Endocrine Regulation of Male Fertility by the Skeleton

Bone is a dynamic tissue undergoing modeling during childhood and remodeling throughout adulthood. These processes are characterized by the succession of resorption of mineralized bone by osteoclasts and de novo formation by osteoblasts. One of the most powerful hormonal regulations of bone remodeling is exerted by the sex steroid hormones that are necessary to maintain bone integrity. The biological importance of this regulation is best exemplified by the fact that gonadal failure triggers bone loss and causes osteoporosis in postmenopausal women. The study of the interplay between gonads and bone has historically focused on the mechanism whereby sex steroid hormones affect bone mass accrual.
During the past 10 years, bone has emerged as an endocrine tissue. Indeed, an osteoblast-specific secreted molecule, osteocalcin, acts, when uncarboxylated as a hormone favoring β cell proliferation, insulin secretion, and sensitivity. This action is restricted to the uncarboxylated form of osteocalcin that is released in the systemic circulation. Whether or not bone may also regulate gonadal activity has not been explored.
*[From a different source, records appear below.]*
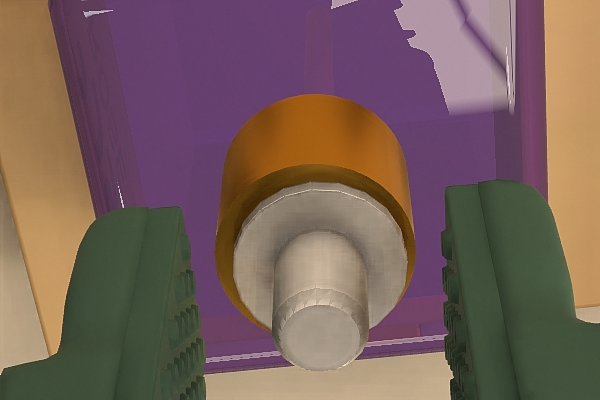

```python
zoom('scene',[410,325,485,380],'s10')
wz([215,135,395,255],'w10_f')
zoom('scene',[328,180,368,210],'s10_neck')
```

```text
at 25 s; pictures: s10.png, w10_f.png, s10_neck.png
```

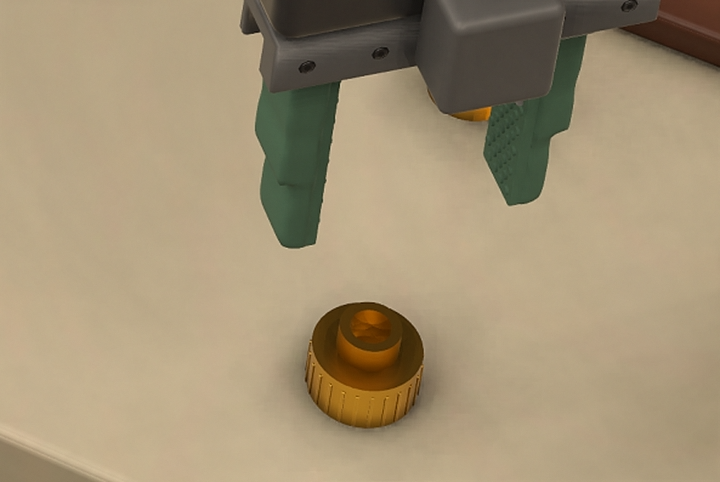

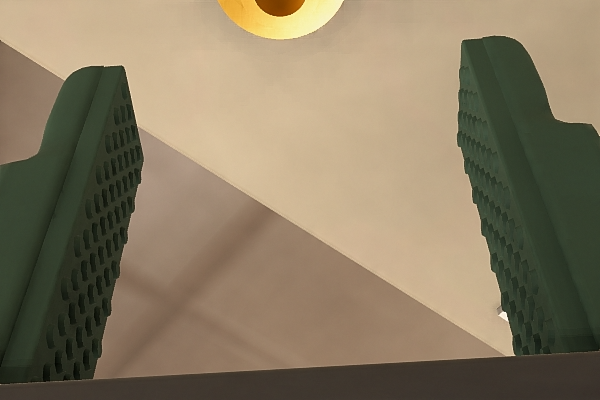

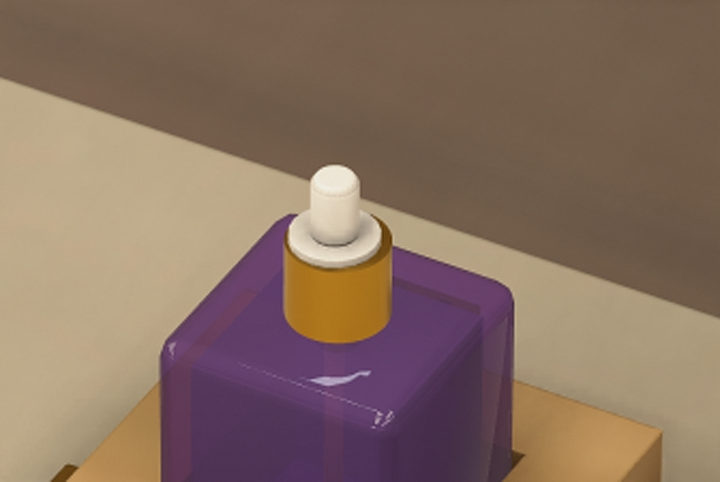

In a recent study, Oury and colleagues [1] explored this question and got unexpected results. Using coculture experiments, they showed that osteoblasts conditioned medium enhanced testosterone secretion by Leidig cells but had no impact on ovarian secretion. They further demonstrated that uncarboxylated osteocalcin, the major hormone secreted by osteoblasts, accounted for this effect. Conversely, male mice invalidated for osteocalcin had reduced testis size, testosterone secretion, and fertility. Inversely, mice harboring an increased osteocalcin secretion displayed an opposite phenotype. The responsibility of osteoblasts-derived osteocalcin was further confirmed through cell specific invalidation of osteocalcin gene. Using a compound approach to identify the osteocalcin receptor in Leidig cells, they first studied in vitro osteocalcin signaling and demonstrated that osteocalcin increased intracellular cAMP. Then, they seeked for an orphan G protein-coupled receptor specifically enriched in Leidig cells. This approach allowed the identification of Gprc6a as the receptor of osteocalcin in Leidig cells. Furthermore, the authors identified CREB as the major transcription factor mediating osteocalcin signaling downstream Gprc6a. In response to osteocalcin, this transcription factor upregulates the expression of several enzymes crucial for testosterone synthesis.

This study provides the first evidence that the skeleton is an endocrine regulator of male fertility. It also demonstrates a key role of osteocalcin in this process. Finally, this work identified Gprc6a as the first osteocalcin receptor.

1. Oury F. et al. Cell. 2011;144:796-809.